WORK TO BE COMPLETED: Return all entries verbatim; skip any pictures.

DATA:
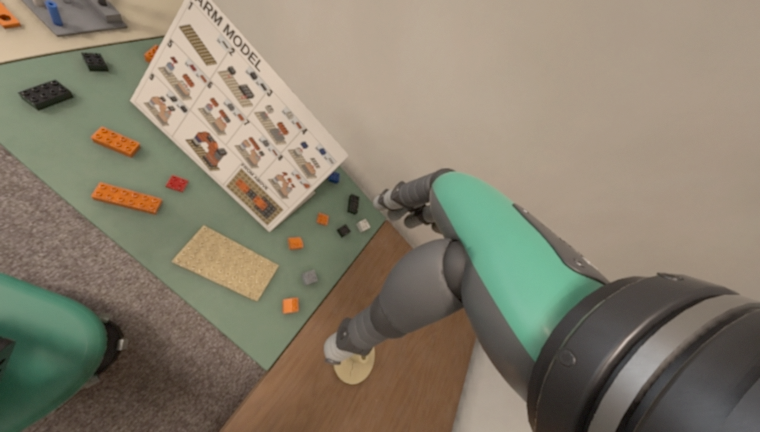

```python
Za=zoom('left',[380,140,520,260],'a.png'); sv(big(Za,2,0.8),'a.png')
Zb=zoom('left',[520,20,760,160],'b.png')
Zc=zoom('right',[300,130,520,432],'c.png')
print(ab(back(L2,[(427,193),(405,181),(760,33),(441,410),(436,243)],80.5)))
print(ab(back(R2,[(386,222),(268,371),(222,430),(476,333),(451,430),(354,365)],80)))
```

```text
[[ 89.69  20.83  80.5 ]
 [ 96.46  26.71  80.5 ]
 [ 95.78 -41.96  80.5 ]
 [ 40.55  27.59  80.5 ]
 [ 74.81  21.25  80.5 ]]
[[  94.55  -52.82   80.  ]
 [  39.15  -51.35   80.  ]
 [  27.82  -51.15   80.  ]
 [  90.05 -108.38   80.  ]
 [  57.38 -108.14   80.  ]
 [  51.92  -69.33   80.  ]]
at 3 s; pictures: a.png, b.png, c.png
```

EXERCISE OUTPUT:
```python
Za=zoom('left',[380,140,520,260],'a.png'); sv(big(Za,2,0.8),'a.png')
Zb=zoom('left',[520,20,760,160],'b.png')
Zc=zoom('right',[300,130,520,432],'c.png')
print(ab(back(L2,[(427,193),(405,181),(760,33),(441,410),(436,243)],80.5)))
print(ab(back(R2,[(386,222),(268,371),(222,430),(476,333),(451,430),(354,365)],80)))
```

```text
[[ 89.69  20.83  80.5 ]
 [ 96.46  26.71  80.5 ]
 [ 95.78 -41.96  80.5 ]
 [ 40.55  27.59  80.5 ]
 [ 74.81  21.25  80.5 ]]
[[  94.55  -52.82   80.  ]
 [  39.15  -51.35   80.  ]
 [  27.82  -51.15   80.  ]
 [  90.05 -108.38   80.  ]
 [  57.38 -108.14   80.  ]
 [  51.92  -69.33   80.  ]]
at 3 s; pictures: a.png, b.png, c.png
```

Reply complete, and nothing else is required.